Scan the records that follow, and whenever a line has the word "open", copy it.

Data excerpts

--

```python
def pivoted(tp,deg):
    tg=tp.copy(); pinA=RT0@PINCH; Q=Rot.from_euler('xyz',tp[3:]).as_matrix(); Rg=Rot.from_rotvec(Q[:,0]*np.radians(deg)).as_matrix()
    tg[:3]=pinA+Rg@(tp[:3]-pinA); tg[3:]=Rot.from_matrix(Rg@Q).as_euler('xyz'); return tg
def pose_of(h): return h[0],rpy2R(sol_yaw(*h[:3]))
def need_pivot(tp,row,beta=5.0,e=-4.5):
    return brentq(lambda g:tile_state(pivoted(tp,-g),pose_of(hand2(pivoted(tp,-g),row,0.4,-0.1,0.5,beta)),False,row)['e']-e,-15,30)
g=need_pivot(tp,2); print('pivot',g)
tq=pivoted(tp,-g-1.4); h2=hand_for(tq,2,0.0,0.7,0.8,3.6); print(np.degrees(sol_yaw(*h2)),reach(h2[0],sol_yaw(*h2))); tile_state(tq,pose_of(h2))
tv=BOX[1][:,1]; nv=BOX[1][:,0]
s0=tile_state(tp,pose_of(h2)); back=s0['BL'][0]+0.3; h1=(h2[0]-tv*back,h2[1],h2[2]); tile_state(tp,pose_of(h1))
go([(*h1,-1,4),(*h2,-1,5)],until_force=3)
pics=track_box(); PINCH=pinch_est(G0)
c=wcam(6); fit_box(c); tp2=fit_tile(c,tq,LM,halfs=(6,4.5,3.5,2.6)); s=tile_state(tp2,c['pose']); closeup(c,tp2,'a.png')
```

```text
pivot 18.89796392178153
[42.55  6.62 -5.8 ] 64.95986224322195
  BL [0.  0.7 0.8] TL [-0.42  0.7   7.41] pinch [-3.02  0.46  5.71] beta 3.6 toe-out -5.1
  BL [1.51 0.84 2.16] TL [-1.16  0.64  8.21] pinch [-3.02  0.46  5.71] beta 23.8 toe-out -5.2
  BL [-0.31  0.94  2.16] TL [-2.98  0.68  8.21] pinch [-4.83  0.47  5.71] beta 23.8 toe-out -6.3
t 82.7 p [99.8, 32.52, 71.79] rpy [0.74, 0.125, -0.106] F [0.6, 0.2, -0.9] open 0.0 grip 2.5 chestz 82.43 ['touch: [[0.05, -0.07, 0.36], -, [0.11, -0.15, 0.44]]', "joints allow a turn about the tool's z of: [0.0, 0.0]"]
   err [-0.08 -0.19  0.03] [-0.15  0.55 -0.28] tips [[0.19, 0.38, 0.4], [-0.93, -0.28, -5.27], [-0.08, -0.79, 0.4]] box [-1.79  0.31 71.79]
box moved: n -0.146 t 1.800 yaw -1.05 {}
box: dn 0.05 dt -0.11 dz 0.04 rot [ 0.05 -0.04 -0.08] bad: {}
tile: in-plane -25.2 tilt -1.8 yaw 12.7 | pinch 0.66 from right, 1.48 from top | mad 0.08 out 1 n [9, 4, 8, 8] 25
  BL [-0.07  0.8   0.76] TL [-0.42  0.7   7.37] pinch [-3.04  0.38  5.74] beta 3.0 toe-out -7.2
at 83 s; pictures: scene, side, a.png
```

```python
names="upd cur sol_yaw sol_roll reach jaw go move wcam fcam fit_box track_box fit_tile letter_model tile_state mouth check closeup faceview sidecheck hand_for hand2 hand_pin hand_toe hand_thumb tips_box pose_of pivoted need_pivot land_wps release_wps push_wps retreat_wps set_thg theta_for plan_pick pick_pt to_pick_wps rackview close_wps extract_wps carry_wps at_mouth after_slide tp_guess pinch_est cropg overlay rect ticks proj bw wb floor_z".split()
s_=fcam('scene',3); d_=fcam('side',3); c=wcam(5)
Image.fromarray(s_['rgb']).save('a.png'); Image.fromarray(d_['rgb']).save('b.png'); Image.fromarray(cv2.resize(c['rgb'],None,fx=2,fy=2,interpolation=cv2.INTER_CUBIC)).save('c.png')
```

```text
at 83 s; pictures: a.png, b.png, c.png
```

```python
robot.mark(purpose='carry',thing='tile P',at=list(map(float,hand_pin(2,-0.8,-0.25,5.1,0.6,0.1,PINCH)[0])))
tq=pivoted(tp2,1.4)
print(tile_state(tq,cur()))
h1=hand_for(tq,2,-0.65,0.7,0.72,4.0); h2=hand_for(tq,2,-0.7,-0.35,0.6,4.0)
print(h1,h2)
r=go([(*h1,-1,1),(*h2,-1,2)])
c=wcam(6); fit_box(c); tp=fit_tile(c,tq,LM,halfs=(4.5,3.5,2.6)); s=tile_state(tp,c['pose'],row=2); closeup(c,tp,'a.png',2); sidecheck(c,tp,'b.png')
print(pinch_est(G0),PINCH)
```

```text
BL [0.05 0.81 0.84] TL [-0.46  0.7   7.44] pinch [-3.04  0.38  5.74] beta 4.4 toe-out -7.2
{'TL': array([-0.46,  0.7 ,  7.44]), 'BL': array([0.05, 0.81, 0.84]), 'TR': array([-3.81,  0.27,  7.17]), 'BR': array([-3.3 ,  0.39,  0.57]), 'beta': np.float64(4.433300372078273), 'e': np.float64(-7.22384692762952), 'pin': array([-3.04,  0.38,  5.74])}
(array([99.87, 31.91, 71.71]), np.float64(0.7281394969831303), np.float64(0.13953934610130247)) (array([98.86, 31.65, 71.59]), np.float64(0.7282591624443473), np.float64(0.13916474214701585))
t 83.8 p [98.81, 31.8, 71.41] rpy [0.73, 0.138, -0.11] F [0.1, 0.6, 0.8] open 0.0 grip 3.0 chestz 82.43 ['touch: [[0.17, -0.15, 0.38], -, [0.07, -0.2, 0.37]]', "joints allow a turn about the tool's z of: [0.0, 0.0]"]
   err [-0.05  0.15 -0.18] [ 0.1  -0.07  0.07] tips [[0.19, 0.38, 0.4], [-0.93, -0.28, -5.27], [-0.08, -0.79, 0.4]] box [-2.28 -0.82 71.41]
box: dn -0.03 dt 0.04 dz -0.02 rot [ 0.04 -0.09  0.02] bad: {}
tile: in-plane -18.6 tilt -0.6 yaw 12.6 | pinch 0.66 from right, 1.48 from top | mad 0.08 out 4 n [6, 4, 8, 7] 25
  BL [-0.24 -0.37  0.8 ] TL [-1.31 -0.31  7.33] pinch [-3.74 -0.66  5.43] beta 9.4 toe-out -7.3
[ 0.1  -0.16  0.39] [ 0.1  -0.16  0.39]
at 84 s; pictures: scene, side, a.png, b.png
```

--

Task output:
t 82.7 p [99.8, 32.52, 71.79] rpy [0.74, 0.125, -0.106] F [0.6, 0.2, -0.9] open 0.0 grip 2.5 chestz 82.43 ['touch: [[0.05, -0.07, 0.36], -, [0.11, -0.15, 0.44]]', "joints allow a turn about the tool's z of: [0.0, 0.0]"]
t 83.8 p [98.81, 31.8, 71.41] rpy [0.73, 0.138, -0.11] F [0.1, 0.6, 0.8] open 0.0 grip 3.0 chestz 82.43 ['touch: [[0.17, -0.15, 0.38], -, [0.07, -0.2, 0.37]]', "joints allow a turn about the tool's z of: [0.0, 0.0]"]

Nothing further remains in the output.